C’è ancora molto lavoro analitico da svolgere presso i laboratori dell’Università e il team è rimasto entusiasta dell’esperienza avuta. «Siamo state in grado di entrare in contatto con professionisti specializzati nel campo della gravità, i quali ci hanno permesso di acquisire conoscenza e di migliorare le nostre capacità pratiche. Questa è stata un’esperienza unica, sia a livello personale che a livello professionale che non verrà mai dimenticata. Raccomandiamo a tutti di fare questa fantastica esperienza!» hanno dichiarato le dottorande portoghesi.

L’agenzia spaziale europea, non solo offre oramai da decenni alla scienza la possibilità di effettuare ricerche sfruttando l’ambiente in microgravità presente in orbita, ma grazie alla Large Diameter Centrifuge dell’ESTEC, consente ai ricercatori di poter sfruttare anche l’ipergravità per svolgere il proprio importante lavoro di ricerca.

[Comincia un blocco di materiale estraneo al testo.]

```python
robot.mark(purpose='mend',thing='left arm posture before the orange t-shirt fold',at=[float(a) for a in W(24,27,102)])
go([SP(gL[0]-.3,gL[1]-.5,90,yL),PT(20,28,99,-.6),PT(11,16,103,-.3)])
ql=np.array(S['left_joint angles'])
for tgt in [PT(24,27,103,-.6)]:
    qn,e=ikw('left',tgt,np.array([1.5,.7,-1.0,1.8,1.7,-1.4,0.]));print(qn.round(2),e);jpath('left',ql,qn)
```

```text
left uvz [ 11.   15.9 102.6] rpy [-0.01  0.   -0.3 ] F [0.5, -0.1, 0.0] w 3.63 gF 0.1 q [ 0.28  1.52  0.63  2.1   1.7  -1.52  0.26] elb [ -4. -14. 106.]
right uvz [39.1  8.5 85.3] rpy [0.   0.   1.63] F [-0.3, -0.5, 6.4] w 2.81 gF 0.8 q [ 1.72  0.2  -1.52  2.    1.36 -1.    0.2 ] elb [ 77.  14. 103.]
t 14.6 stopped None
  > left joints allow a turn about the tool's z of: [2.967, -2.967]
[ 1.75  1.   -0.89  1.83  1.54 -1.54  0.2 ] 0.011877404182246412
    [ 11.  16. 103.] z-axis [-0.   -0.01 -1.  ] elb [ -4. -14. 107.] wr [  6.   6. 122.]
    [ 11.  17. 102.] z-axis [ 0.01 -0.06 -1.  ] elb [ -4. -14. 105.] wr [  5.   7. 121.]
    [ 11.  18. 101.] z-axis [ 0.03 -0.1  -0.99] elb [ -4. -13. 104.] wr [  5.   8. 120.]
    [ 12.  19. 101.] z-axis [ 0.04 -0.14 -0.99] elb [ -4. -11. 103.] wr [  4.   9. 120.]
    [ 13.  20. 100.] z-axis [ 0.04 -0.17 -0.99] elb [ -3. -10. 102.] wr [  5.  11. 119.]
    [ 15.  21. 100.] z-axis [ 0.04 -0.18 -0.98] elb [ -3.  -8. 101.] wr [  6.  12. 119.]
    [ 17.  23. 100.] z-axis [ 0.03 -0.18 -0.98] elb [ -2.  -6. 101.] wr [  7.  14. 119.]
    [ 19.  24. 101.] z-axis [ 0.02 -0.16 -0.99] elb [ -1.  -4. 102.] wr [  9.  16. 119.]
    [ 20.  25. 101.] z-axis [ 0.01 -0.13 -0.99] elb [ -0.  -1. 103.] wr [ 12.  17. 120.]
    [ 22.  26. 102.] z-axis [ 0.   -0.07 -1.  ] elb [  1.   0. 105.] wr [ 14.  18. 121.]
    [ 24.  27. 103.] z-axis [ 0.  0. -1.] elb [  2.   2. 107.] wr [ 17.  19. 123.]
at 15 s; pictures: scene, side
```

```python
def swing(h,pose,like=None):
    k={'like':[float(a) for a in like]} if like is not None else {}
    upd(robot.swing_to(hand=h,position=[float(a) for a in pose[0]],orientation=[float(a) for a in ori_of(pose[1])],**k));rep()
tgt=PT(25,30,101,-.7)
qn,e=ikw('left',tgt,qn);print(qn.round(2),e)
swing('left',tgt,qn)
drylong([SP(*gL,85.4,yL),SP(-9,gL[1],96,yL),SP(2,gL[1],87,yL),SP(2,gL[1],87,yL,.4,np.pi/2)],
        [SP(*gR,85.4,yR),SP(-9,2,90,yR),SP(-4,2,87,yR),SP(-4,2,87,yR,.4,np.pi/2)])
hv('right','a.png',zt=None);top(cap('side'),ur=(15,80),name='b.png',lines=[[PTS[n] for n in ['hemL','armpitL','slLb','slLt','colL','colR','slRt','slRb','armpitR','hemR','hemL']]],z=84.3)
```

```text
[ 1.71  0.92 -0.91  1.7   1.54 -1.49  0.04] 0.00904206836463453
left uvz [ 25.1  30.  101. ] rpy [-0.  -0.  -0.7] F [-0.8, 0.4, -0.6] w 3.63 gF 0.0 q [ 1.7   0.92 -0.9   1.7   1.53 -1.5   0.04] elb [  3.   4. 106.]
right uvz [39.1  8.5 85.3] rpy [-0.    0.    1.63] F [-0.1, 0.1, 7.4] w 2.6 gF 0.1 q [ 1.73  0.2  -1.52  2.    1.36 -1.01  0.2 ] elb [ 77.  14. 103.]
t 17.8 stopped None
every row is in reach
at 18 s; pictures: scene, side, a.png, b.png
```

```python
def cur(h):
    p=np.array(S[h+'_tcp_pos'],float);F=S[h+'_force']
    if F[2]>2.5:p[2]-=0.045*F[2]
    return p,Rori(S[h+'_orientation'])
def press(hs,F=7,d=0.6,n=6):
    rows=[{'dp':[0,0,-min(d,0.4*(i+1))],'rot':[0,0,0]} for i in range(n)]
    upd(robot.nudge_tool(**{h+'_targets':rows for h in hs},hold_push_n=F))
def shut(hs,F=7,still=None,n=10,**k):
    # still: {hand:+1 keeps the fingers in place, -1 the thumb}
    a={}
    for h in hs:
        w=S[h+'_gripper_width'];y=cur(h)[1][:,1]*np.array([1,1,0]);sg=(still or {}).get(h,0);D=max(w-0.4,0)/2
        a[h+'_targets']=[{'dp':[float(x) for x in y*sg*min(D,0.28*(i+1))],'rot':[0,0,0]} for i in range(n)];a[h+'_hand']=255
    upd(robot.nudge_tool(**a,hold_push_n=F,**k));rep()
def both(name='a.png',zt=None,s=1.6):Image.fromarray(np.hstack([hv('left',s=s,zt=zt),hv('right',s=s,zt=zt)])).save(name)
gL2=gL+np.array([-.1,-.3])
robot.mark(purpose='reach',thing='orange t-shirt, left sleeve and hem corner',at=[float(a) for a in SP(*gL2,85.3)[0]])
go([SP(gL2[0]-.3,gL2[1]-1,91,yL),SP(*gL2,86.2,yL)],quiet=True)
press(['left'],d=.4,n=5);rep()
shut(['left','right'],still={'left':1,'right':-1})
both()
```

Dal punto di vista istituzionale, il personale addetto alla LDC e quello legato all’ESA Academy, è davvero lieto di lavorare con gli studenti. «Ogni anno, il programma Spin Your Thesis! ci porta dei nuovi studenti molto motivati di poter fare scienza di alta qualità con la nostra centrifuga» ha affermato Nigel Savage, coordinatore del programma per gli esperimenti degli studenti universitari. «Il loro sconfinato entusiasmo è contagioso e noi facciamo di tutto per aiutarli a raggiungere i loro obiettivi. Siamo fiduciosi che il loro primo incontro “professionale” sia stato positivo e che saranno in futuro intenzionate a proseguire la loro carriera nella ricerca correlata alla gravità».

La prima parte della campagna SYT! 2020 è stata così completata con successo, ma la seconda parte sarà ancora più intrigante visto che coinvolgerà il team TOFU, composto da studenti italiani.

Questo team, che comprende un Dottore di Ricerca e tre studenti ancora una volta provenienti dalla Scuola Universitaria Superiore Sant’Anna di Pisa, studierà gli effetti dell’ipergravità su un modello neurodegenerativo in vitro, per uno studio legato al morbo di Alzheimer.